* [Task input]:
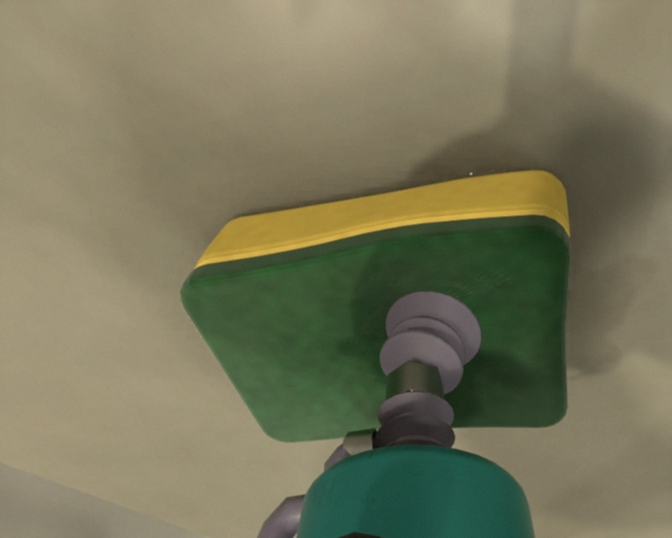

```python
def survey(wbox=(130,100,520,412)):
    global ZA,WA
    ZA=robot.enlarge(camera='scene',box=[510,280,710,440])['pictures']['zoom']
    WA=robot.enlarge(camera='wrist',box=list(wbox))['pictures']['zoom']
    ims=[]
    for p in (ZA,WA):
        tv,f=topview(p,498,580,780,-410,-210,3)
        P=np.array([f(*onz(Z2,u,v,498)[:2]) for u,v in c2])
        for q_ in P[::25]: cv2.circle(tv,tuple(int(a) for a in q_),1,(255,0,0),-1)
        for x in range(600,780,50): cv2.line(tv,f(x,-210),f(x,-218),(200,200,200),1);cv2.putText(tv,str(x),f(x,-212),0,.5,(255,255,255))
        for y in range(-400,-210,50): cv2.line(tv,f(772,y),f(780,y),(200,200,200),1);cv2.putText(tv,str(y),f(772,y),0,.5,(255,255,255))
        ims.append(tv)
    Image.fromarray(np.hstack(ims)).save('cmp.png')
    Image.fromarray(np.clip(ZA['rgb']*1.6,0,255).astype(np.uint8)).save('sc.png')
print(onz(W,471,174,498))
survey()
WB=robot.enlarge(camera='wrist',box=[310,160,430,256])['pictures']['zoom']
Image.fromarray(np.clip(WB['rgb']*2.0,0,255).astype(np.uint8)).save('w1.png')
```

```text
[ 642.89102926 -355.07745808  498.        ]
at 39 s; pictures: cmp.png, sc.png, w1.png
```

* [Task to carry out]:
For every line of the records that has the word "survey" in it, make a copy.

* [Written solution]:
def survey(wbox=(130,100,520,412)):
survey()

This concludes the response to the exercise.